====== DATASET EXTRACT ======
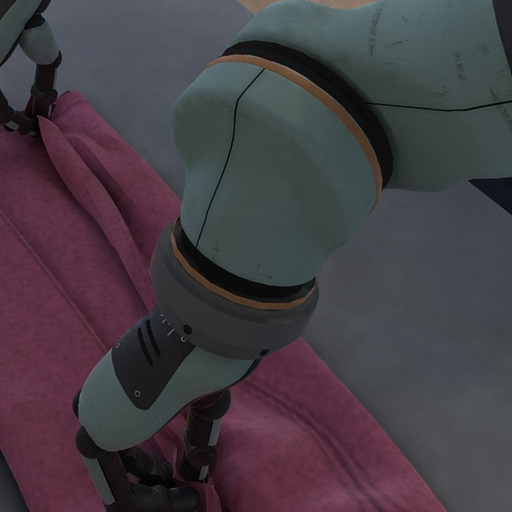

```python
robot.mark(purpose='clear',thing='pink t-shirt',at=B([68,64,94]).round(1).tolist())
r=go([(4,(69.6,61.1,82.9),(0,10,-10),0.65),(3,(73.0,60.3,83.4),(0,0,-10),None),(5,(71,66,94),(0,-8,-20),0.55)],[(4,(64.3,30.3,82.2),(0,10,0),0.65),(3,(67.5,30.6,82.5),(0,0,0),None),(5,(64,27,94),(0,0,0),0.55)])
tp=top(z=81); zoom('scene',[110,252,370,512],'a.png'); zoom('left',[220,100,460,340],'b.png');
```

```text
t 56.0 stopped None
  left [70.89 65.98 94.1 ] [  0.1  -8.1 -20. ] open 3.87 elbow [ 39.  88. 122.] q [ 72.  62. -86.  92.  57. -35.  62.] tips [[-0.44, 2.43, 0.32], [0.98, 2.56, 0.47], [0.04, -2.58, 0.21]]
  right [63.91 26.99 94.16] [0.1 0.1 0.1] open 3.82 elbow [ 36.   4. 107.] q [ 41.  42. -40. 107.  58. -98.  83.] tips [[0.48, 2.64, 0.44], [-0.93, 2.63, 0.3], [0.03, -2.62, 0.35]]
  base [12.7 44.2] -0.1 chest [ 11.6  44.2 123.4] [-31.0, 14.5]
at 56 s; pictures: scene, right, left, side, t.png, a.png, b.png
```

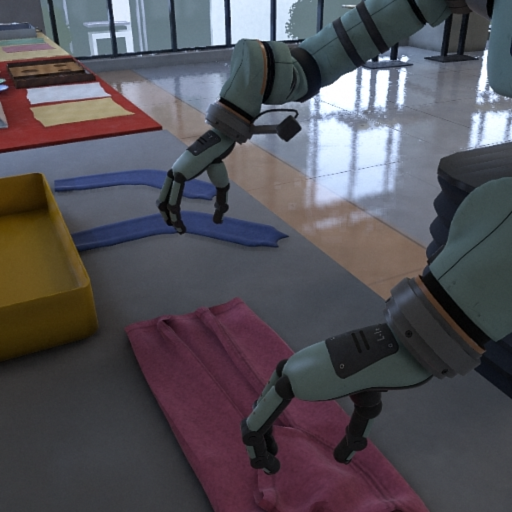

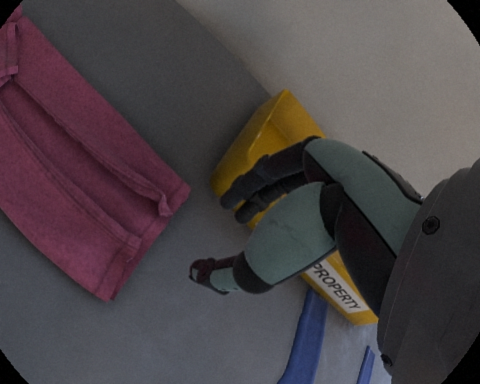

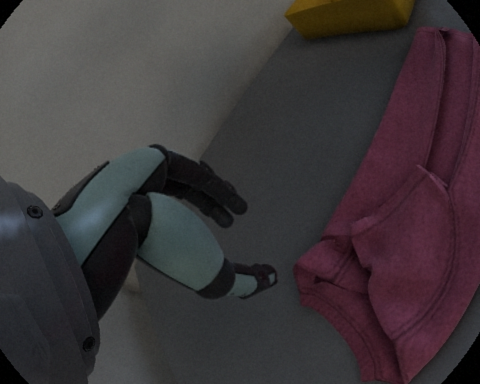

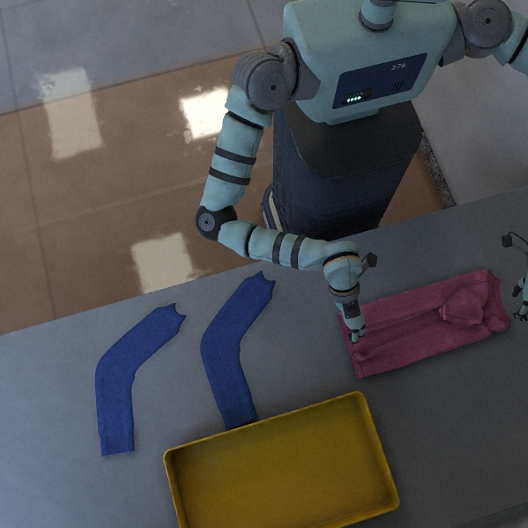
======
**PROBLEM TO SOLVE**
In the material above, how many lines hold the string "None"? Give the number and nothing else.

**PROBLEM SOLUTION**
2